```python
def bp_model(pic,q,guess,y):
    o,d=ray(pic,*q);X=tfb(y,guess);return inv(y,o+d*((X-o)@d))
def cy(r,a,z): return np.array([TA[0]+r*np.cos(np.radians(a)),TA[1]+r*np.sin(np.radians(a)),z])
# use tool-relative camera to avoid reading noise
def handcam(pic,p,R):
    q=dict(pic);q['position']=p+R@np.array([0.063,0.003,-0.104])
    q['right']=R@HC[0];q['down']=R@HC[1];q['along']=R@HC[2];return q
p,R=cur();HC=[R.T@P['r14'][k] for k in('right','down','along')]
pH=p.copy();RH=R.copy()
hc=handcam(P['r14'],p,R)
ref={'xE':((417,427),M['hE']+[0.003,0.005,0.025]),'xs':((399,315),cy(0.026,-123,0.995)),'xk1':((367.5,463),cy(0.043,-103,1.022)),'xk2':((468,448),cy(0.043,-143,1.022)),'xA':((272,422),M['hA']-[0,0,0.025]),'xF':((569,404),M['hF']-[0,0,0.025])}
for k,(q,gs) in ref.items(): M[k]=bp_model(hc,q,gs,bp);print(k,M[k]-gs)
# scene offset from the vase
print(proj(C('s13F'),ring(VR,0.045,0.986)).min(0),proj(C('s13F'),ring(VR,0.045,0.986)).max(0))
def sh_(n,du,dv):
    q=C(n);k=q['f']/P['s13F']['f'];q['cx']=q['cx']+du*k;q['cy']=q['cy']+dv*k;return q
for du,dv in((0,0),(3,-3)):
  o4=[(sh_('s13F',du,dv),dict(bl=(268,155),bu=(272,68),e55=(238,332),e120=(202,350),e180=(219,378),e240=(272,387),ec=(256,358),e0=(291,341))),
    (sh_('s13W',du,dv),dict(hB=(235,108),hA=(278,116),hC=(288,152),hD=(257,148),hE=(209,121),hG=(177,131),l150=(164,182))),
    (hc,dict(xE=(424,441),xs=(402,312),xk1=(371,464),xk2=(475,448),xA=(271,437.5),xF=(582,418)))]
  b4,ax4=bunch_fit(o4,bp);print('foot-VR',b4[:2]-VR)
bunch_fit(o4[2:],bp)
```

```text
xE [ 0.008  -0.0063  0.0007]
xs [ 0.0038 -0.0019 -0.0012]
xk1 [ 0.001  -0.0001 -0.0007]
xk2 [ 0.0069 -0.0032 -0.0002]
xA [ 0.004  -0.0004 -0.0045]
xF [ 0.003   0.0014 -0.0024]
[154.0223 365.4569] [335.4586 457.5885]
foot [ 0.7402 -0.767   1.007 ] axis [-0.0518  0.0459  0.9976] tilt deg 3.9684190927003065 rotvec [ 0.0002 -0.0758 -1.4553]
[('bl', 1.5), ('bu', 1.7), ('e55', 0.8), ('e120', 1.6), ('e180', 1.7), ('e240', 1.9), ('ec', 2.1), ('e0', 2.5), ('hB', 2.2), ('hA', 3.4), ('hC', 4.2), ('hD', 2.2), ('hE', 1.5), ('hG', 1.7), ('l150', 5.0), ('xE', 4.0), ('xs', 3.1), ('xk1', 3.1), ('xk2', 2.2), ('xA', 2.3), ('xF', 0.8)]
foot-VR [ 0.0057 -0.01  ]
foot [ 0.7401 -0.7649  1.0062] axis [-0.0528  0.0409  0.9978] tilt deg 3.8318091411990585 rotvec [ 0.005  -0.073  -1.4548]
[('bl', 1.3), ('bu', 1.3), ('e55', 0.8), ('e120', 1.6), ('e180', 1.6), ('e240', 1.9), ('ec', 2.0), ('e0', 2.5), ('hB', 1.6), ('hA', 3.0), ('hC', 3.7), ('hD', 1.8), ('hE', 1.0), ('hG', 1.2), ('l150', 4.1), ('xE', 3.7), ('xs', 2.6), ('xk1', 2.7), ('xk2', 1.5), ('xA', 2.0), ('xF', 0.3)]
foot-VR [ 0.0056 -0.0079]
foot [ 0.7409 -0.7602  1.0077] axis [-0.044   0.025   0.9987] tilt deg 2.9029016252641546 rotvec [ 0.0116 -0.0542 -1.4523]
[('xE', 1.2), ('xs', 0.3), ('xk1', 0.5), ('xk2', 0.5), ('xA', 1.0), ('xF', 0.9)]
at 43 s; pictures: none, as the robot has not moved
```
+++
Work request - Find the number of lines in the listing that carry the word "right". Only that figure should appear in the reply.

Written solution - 2